It is not easy to study poverty in Boston. But take a little inland town, which few persons migrate into, you will find the miserable families have commonly been so, for a hundred years; that many of them are descended from the "servants," or white slaves, brought here by our fathers; that such as fall from the comfortable classes, are commonly made miserable by their own fault, sometimes by idleness, which is certainly a sin, for any man who will not work, and persists in living, eats the bread of some other man, either begged or stolen--but chiefly by intemperance. Three fourths of the poverty of this character, is to be attributed to this cause.

Now there is a tendency in poverty to drive the ablest men to work, and so get rid of the poverty, and this I take it is the providential design thereof. Poverty, like an armed man, stalks in the rear of the social march, huge and haggard, and gaunt and grim, to scare the lazy, to goad the idle with his sword, to trample and slay the obstinate sluggard. But he treads also the feeble under his feet, for no fault of theirs, only for the misfortune of being born in the rear of society. But in poverty there is also a tendency to intimidate, to enfeeble, to benumb. The poverty of the strong man compels him to toil; but with the weak, the destruction of the poor is his poverty. An active man is awakened from his sleep by the cold; he arises and seeks more covering; the indolent, or the feeble, shiver on till morning, benumbed and enfeebled by the cold. So weakness begets weakness; poverty, poverty; intemperance, intemperance; crime, crime.

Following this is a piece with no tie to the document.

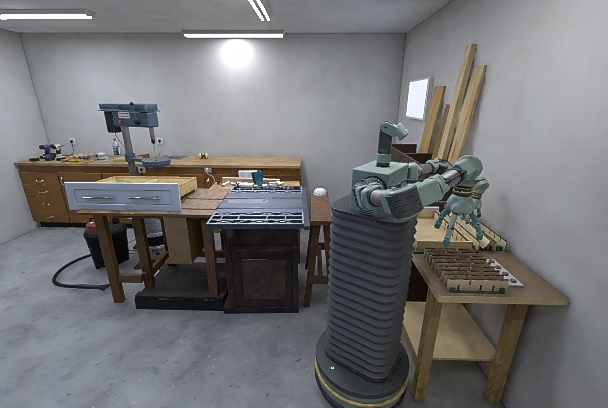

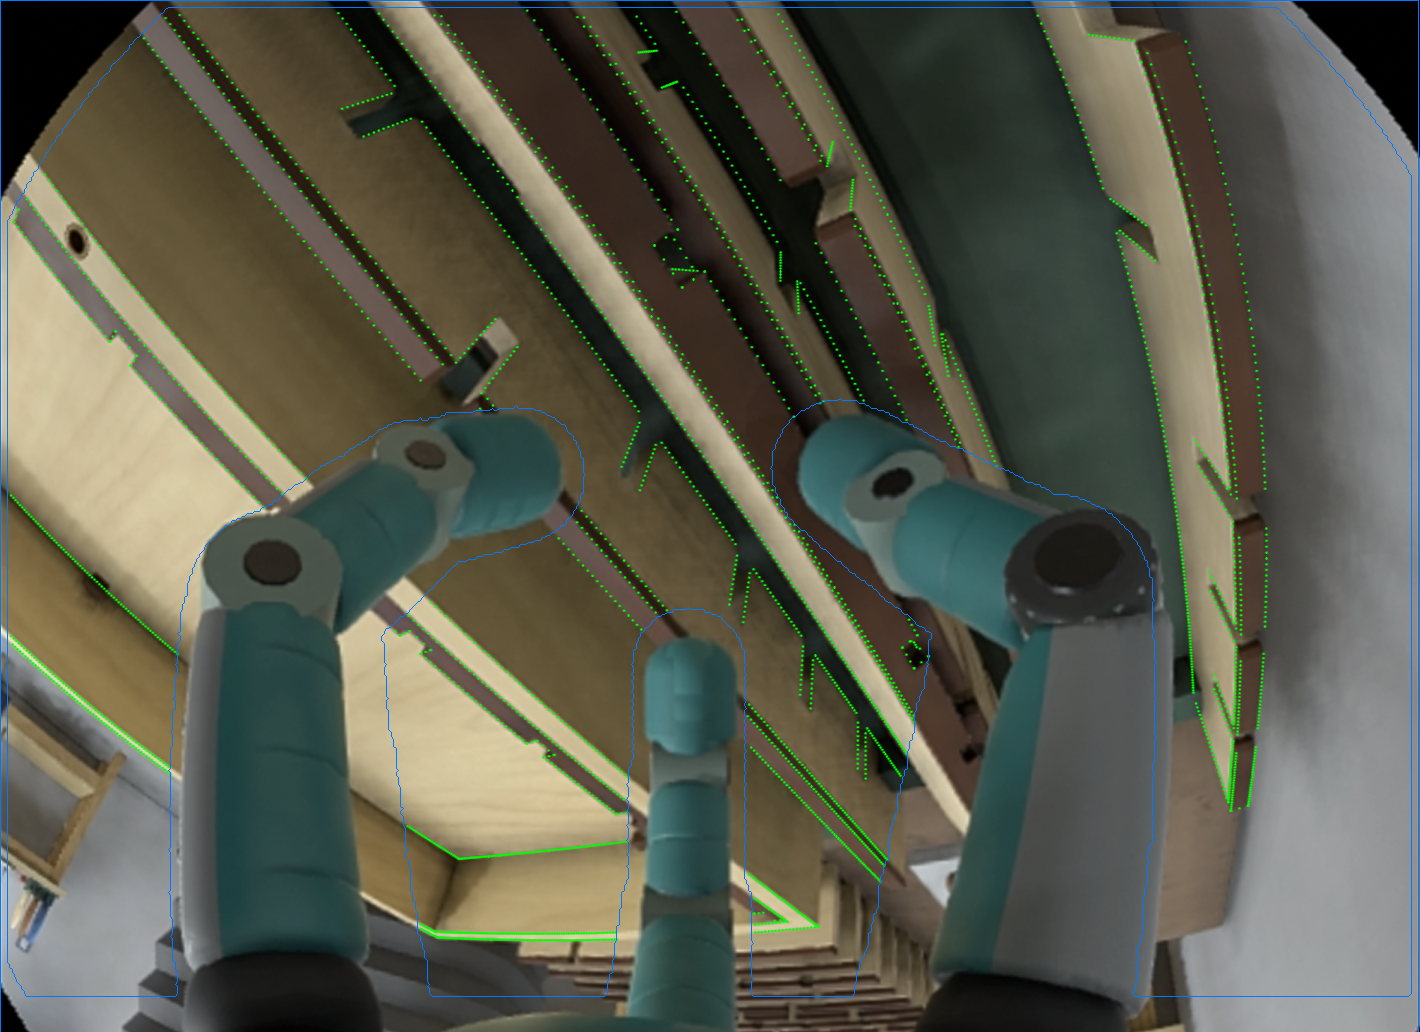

Every thing is against the poor man; he pays the dearest tax, the highest rent for his house, the dearest price for all he eats or wears. The poor cannot watch their opportunity, and take advantage of the markets, as other men. They have the most numerous temptations to intemperance and crime; they have the poorest safeguards from these evils. If the chief value of wealth, as a rich man tells us, be this--that "it renders its owner independent of others," then on what shall the poor men lean, neglected and despised by others, looked on as loathsome, and held in contempt, shut out even from the sermons and the prayers of respectable men? It is no marvel if they cease to respect themselves.

The poor are the most obnoxious to disease; their children are not only most numerous, but most unhealthy. More than half of the children of that class, perish at the age of five. Amongst the poor, infectious diseases rage with frightful violence. The mortality in that class is amazing. If things are to continue as now, I thank God it is so. If Death is their only guardian, he is at least powerful, and does not scorn his work.

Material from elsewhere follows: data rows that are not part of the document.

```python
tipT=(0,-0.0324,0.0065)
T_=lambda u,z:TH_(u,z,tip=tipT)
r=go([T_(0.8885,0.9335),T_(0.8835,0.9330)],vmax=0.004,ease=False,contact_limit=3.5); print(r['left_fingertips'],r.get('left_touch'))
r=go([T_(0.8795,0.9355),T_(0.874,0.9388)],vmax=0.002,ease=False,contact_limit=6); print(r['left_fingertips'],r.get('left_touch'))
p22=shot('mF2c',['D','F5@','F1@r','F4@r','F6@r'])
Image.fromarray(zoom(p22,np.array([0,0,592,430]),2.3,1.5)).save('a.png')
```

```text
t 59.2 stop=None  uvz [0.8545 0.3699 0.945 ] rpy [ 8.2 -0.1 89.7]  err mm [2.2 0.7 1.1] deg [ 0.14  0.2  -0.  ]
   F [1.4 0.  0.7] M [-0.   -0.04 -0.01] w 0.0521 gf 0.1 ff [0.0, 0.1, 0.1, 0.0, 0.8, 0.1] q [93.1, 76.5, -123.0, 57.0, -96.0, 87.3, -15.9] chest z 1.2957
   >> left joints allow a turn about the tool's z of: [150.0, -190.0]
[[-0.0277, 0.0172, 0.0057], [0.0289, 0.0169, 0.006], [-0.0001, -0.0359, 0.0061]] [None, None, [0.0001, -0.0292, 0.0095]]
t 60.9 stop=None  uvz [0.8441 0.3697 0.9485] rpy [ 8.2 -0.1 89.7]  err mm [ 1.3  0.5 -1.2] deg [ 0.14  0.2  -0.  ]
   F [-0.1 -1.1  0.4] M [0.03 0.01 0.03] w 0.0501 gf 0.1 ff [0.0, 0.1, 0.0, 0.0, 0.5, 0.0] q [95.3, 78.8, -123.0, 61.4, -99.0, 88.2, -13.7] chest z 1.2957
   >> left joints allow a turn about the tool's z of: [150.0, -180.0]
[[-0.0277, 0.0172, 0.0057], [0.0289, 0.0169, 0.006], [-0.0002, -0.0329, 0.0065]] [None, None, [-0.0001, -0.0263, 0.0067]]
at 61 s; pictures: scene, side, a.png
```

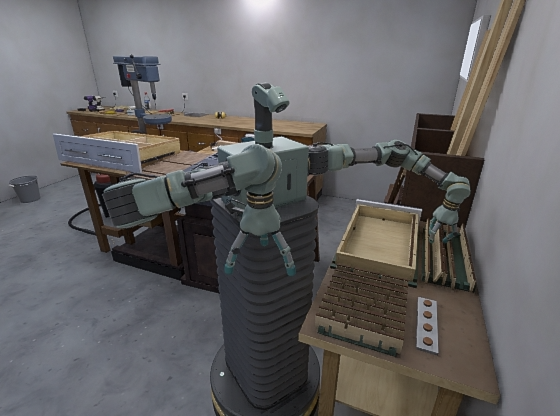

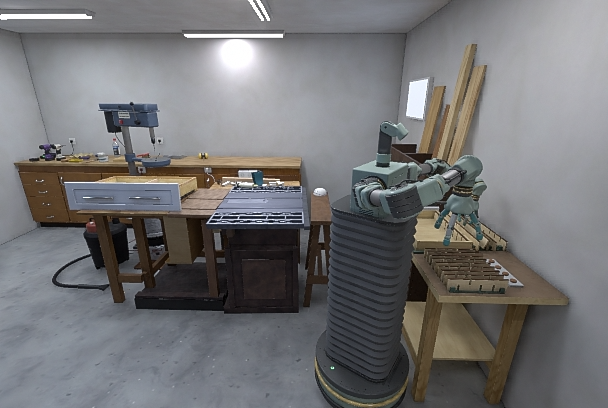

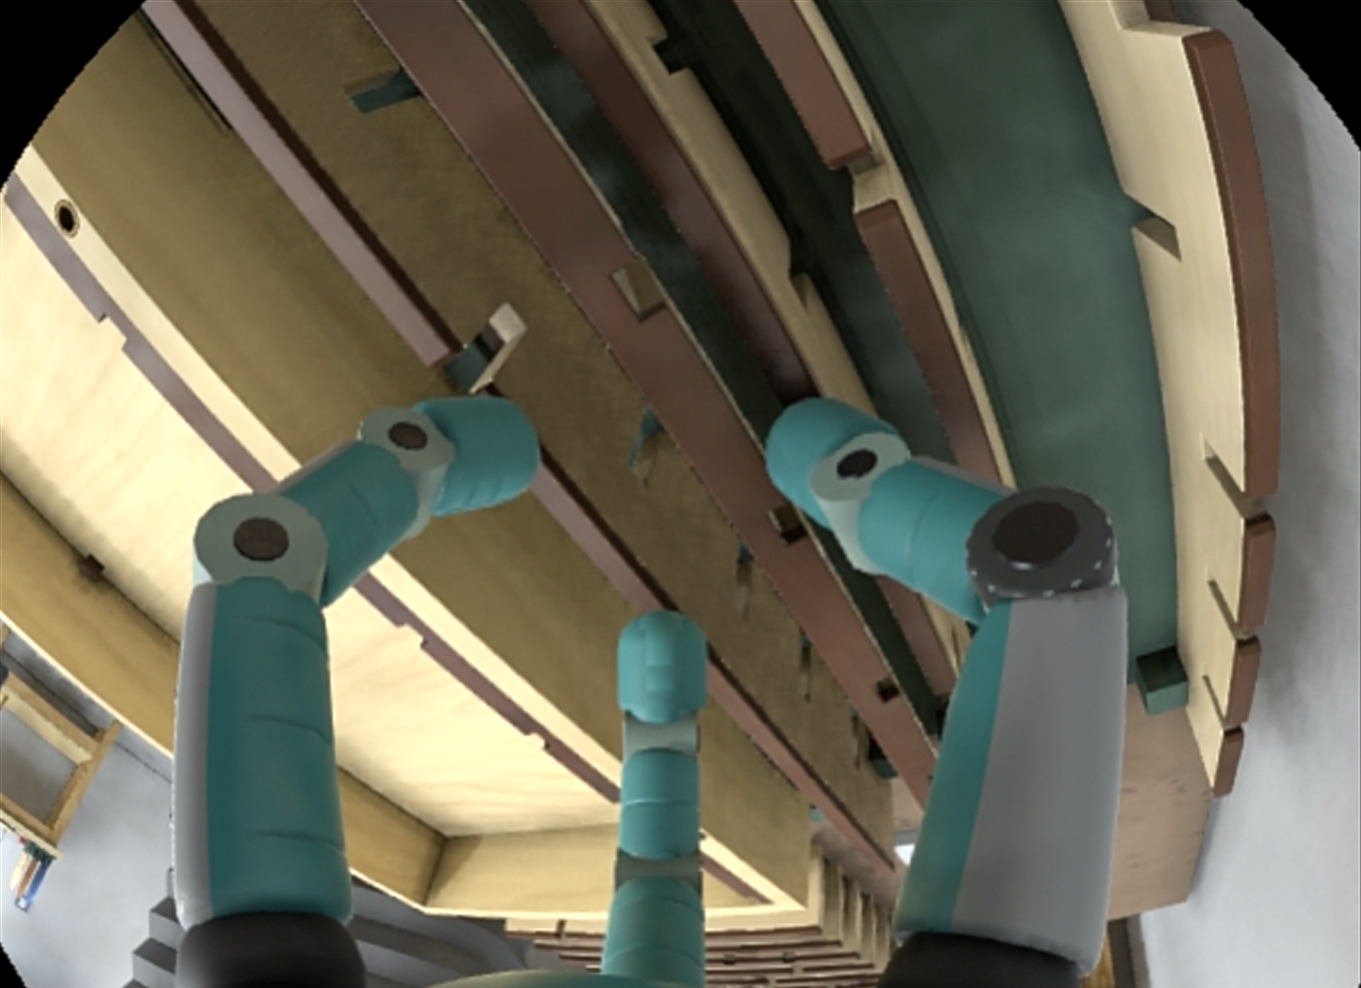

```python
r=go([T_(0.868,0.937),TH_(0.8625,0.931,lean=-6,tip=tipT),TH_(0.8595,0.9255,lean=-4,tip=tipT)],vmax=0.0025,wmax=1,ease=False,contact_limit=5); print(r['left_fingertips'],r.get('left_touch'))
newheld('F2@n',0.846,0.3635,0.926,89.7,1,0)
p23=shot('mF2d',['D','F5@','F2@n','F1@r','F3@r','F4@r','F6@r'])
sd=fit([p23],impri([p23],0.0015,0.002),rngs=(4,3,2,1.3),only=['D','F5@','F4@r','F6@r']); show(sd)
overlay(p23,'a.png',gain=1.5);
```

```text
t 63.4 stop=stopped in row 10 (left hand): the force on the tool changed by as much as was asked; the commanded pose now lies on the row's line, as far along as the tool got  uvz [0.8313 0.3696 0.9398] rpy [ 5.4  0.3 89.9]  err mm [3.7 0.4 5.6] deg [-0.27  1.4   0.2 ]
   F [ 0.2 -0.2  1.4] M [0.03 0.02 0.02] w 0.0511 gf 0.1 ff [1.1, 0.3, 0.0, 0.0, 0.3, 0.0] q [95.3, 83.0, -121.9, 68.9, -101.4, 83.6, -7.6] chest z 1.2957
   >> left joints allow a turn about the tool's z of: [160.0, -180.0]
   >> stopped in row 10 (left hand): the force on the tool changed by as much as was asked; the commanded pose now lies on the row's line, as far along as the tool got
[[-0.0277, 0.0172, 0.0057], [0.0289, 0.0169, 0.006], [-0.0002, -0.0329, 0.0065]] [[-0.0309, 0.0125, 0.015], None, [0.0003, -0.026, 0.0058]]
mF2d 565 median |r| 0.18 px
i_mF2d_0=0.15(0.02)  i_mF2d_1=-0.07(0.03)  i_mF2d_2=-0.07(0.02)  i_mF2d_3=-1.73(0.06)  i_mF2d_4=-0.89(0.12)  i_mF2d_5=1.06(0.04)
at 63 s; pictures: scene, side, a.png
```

In addition to the poor, whom these causes have made and kept in poverty, the needy of other lands flock hither. The nobility of old England, so zealous in pursuing their game, in keeping their entails unbroken, and primogeniture safe, have sent their beggary to New England, to be supported by the crumbs that fall from our table. So, in the same New England city, the extremes of society are brought together. Here is health, elegance, cultivation, sobriety, decency, refinement--I wish there was more of it; there is poverty, ignorance, drunkenness, violence, crime, in most odious forms--starvation! We have our St. Giles's and St. James's; our nobility, not a whit less noble than the noblest of other lands, and our beggars, both in a Christian city. Amid the needy population, Misery and Death have found their parish. Who shall dare stop his ears, when they preach their awful denunciation of want and woe?

Good men ask, What shall we do? Foreign poverty has had this good effect; it has shamed or frightened the American beggar into industry and thrift.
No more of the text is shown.